Y la pregunta más relevante sería: ¿qué tanto se puede estirar el conflicto? Hay tres escenarios, no necesariamente vinculados al conflicto en sí —la caída o no del régimen iraní, por ejemplo— sino más bien a lo que puede suceder con el estrecho de Ormuz, el canal por el cual transita un cuarto de la oferta mundial de petróleo y que en este momento está virtualmente cerrado por amenazas de Irán y la imposibilidad de EEUU para defender los buques que lo atraviesan.
Un primer escenario implica un conflicto muy breve, que antes de mayo debería terminar de normalizar el flujo de petróleo y que llevaría a precios que regresan a sus niveles anteriores al inicio de la guerra en alrededor de un año. Es el panorama más probable hoy en día, pero es una probabilidad que viene a la baja conforme se suceden declaraciones contradictorias de los responsables de las principales decisiones de este conflicto.
Un segundo escenario implica un conflicto que no escala pero permanece latente, suspendido en cierto nivel de tensión basal, con idas y vueltas de misiles, drones y quizás algún que otro efectivo norteamericano en suelo iraní, con un canal virtualmente cerrado y socios de Occidente claves para el mercado del petróleo en Medio Oriente bajo amenaza. Allí los precios tenderían a mantenerse en el nivel actual por un buen tiempo.
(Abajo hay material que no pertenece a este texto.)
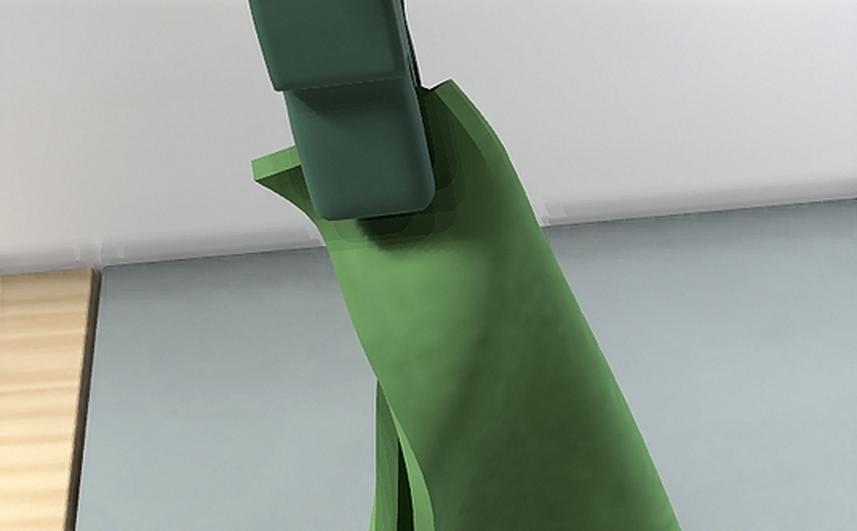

El tercer escenario es el más complicado. Un conflicto que escala, que se intensifica y arrastra a otras potencias. En los otros escenarios tampoco se descarta la intervención de otras potencias, pero en esos casos el rol designado a China o a los países de la Unión Europea era el de presionar a los contendientes para reducir el conflicto en lugar de extenderlo. En este escenario, se prevé que el régimen iraní cumpla con su amenaza de destruir infraestructura estratégica para la extracción de petróleo en la región, tanto a nivel operativo como logístico. Esto llevaría el barril a niveles de US$ 150 o US$ 200, duplicando los niveles actuales.
Se trata del escenario menos probable hoy en día, pero cuya probabilidad se va alejando del cero conforme avanzan los días.